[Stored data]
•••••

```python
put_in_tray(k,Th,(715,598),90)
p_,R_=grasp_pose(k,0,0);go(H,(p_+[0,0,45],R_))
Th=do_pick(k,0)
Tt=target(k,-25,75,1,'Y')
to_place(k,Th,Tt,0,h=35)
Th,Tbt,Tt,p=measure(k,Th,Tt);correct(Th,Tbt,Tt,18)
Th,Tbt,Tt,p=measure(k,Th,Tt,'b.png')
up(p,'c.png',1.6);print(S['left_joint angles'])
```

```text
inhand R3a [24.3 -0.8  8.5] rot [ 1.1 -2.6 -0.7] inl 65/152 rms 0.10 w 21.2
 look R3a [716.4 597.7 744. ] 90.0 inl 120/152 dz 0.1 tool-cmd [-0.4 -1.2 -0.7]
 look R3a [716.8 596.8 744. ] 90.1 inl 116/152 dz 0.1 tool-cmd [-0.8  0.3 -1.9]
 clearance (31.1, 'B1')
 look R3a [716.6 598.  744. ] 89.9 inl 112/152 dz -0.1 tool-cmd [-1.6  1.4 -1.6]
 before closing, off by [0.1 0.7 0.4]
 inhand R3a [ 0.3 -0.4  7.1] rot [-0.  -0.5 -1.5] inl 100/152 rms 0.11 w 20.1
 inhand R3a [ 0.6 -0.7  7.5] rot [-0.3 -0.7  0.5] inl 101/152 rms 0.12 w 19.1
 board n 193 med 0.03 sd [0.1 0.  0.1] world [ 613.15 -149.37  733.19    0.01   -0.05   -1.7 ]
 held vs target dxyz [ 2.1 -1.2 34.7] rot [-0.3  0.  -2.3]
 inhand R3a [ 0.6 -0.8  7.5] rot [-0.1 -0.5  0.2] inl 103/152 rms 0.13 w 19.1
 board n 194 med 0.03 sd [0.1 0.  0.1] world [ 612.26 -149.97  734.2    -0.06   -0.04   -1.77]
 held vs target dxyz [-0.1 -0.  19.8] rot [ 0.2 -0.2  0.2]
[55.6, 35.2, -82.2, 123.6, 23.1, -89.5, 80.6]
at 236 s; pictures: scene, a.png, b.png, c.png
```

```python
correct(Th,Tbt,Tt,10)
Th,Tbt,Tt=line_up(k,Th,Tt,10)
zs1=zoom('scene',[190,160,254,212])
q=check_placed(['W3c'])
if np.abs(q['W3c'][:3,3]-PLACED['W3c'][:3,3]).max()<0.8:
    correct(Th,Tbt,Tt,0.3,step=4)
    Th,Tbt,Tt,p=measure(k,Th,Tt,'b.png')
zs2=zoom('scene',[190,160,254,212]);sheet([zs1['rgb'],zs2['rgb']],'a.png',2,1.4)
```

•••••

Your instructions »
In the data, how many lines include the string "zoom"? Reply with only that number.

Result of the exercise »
2